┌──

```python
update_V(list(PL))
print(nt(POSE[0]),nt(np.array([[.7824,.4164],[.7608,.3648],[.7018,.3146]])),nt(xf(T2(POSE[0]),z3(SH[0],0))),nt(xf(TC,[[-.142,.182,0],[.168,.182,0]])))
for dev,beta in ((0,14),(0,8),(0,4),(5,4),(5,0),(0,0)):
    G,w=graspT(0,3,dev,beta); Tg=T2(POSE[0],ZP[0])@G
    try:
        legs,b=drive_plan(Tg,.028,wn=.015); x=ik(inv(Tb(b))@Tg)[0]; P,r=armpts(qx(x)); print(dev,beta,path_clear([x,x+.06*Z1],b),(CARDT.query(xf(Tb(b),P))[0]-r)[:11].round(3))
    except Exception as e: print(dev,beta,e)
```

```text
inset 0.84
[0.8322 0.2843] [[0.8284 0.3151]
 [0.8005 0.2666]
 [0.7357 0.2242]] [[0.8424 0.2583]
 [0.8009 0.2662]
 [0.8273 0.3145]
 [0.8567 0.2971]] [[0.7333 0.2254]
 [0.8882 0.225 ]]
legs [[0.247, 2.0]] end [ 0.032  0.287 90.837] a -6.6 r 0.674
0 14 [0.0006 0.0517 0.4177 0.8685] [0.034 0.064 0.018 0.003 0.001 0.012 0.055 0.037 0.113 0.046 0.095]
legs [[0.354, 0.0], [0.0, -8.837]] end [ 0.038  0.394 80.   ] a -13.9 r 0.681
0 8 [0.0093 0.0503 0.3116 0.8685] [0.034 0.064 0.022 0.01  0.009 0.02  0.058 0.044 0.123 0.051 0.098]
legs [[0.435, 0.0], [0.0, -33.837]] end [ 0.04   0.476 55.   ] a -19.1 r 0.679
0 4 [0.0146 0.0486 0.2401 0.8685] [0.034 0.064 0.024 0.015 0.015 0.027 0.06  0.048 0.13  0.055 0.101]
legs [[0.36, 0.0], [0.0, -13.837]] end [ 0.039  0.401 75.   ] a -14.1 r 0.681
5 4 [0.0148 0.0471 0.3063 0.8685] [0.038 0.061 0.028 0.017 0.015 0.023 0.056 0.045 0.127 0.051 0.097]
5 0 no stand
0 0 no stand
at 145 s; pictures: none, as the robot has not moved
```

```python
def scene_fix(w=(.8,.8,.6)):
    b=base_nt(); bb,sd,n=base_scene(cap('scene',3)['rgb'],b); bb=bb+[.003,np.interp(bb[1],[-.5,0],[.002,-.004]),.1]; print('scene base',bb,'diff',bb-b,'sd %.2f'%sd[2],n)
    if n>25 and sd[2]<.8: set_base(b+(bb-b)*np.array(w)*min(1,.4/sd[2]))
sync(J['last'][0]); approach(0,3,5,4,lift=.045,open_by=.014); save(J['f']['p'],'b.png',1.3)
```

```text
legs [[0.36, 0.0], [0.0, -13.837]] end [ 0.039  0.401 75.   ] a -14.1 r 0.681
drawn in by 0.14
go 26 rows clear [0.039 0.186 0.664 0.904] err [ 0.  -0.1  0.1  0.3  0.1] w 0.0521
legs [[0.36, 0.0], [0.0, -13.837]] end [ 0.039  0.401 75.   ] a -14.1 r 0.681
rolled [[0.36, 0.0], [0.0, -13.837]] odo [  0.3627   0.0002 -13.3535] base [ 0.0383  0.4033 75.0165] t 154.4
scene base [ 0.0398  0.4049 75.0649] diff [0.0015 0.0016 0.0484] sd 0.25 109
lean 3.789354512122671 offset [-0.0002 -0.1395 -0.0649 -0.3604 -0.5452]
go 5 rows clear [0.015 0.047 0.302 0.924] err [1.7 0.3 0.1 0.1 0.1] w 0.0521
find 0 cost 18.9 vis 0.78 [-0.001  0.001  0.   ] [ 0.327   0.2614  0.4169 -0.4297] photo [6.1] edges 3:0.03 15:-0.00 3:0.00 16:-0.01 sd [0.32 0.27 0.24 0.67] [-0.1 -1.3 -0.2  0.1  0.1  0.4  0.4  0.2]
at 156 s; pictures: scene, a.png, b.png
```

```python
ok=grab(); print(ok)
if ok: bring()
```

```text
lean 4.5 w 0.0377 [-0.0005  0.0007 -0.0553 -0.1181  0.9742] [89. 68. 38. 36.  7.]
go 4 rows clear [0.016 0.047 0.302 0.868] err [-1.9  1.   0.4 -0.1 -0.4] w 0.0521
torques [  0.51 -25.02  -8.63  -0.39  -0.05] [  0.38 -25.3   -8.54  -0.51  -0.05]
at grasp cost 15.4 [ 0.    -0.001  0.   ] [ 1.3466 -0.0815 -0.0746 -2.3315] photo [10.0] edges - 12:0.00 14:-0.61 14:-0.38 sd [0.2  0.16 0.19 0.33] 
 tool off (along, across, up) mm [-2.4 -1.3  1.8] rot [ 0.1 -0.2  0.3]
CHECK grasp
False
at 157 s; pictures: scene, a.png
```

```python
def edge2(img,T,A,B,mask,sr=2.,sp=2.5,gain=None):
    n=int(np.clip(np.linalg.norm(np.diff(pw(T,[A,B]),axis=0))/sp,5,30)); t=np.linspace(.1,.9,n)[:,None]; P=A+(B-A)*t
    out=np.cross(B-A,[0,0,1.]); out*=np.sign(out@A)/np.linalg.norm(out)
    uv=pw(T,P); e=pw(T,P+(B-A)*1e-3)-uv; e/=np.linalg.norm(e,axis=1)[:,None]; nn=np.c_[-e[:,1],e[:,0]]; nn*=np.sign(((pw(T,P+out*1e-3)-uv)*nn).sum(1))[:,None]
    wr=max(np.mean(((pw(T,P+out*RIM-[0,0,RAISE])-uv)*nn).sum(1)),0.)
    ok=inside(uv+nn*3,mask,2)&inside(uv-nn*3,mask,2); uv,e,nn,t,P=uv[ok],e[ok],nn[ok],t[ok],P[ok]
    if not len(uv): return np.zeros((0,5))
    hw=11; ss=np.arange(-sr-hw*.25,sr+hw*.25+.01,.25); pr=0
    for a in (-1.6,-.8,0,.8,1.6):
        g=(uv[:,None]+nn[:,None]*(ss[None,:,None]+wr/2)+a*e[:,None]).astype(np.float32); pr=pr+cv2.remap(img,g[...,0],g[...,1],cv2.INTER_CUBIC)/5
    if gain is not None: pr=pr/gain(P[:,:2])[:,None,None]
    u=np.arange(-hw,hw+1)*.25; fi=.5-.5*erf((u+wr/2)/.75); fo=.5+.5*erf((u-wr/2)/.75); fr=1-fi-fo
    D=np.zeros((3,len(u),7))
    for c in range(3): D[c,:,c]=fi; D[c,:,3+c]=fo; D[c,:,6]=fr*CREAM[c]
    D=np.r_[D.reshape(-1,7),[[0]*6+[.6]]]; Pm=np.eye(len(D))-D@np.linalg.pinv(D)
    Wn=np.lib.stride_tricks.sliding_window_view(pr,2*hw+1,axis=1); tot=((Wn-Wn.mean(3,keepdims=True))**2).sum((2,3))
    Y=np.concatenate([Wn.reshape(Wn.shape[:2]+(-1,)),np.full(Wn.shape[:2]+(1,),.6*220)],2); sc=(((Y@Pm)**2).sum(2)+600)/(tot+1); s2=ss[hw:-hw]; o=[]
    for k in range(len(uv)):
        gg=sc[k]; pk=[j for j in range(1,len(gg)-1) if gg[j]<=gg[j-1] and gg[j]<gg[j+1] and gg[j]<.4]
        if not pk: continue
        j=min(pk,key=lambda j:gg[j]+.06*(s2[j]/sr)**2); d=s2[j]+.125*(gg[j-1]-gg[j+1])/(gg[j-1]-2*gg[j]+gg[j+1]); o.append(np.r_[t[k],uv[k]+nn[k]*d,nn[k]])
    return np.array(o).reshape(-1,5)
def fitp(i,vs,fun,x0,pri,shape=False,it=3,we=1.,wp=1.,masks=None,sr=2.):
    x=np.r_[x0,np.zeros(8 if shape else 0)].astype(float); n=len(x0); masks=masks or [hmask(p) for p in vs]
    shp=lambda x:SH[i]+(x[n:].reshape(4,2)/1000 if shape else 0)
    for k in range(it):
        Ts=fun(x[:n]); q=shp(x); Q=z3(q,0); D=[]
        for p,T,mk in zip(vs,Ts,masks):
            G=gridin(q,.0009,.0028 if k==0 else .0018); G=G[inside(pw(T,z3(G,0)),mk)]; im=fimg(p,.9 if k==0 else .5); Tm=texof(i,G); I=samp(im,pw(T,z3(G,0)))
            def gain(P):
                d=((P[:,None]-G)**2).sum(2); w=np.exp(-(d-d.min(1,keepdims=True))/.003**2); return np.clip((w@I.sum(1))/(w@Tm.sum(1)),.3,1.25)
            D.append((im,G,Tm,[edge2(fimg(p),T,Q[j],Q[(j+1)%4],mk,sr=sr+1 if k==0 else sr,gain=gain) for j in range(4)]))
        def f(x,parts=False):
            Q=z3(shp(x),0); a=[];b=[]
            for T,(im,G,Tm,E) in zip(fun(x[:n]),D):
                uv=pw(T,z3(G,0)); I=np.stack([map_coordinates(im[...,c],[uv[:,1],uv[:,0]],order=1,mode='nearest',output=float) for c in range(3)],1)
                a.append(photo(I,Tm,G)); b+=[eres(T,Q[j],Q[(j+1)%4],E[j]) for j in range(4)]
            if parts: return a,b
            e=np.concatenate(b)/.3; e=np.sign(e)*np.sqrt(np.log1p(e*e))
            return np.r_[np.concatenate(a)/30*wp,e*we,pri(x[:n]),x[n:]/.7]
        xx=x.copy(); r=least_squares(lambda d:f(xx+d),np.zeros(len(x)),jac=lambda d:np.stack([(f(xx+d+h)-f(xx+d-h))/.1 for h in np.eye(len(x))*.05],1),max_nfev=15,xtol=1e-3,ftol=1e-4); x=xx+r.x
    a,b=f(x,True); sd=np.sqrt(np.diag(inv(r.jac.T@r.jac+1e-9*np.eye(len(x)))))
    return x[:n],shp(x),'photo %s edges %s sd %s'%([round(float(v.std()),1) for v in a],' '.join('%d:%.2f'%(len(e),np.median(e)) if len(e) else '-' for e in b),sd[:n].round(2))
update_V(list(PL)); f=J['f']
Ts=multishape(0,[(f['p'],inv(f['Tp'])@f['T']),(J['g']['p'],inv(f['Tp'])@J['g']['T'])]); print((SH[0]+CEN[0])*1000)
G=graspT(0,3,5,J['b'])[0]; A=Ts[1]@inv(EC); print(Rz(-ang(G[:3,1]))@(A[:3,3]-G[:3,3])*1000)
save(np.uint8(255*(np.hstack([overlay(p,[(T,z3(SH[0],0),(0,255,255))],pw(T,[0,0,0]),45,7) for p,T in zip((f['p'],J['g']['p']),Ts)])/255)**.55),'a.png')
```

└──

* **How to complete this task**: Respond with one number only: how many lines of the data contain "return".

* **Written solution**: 6